Well said!! Thank you for summing it up so eliquently! I, personally, don't believe it was luck that you stumbled onto LDN. I believe there is a Higher Power (God - as far as I believe) that led you to what is going to work in your case. Hang in there, and stay in control of your health! Starting LDN so soon after diagnosis should be exciting. I was so far progressed before I found out about it that I'm still waiting on a miracle but feel quite certain that the progression has stopped, and I am thankful for that!

Marcie

In a message dated 3/29/2004 7:03:46 PM Central Standard Time, alanms@... writes:

This is the first time I have replied to a post after being diagnosed about a month ago after Optical Neuritis and MRI. I posted questions several times.

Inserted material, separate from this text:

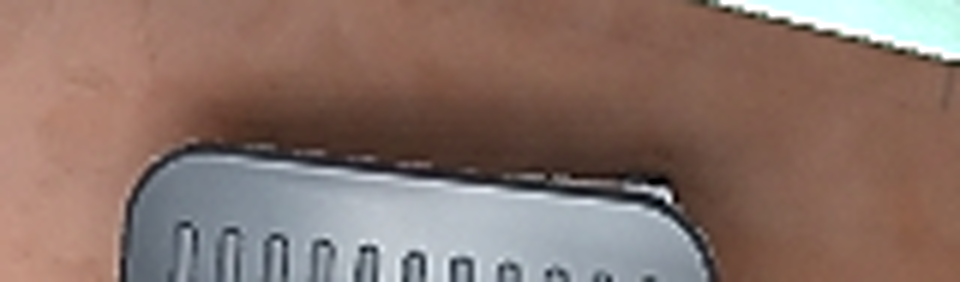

After extensive research on the CRAB drugs and ldn (I am an engineer and tend to over study things) I decided to do a phone consult with Dr. Bihari. My insurance would also pay for all treatments (at least for now). I decided to take only LDN based on my consult and reading - including going back many months on this site. The reason I chose LDN only was in part the positive commentary (time and time again) on LDN, plus a most informative and complete consult about LDN and MS with Dr. Bahari. I did consider also using Copaxone (which I understood to be compatible with LDN - not clear on the other's compatibility - didn't think so). Dr. Bahari told me that he has had parients on both LDN and Copaxone but that most, over time, stop Copaxone with no noticable effect on their condition (other than eliminating side effects and itching).

Clearly this is a very personal, and difficult decision. At least it was for me. But I am quite comfortable with it and am just finishing my first week on LDN at 4.5 mg. My advice would be a phone consult with Dr. Bihari before making your "final" choice. I'd also urge you to read the LDN site completely and review past posts on this site in addition to commentary on other sites about the effectiveness and side effects of the crab drugs. What appears to be defined as "WELL TOLERATED" by many neuros, does not appear to be considered as such by many MS'ers.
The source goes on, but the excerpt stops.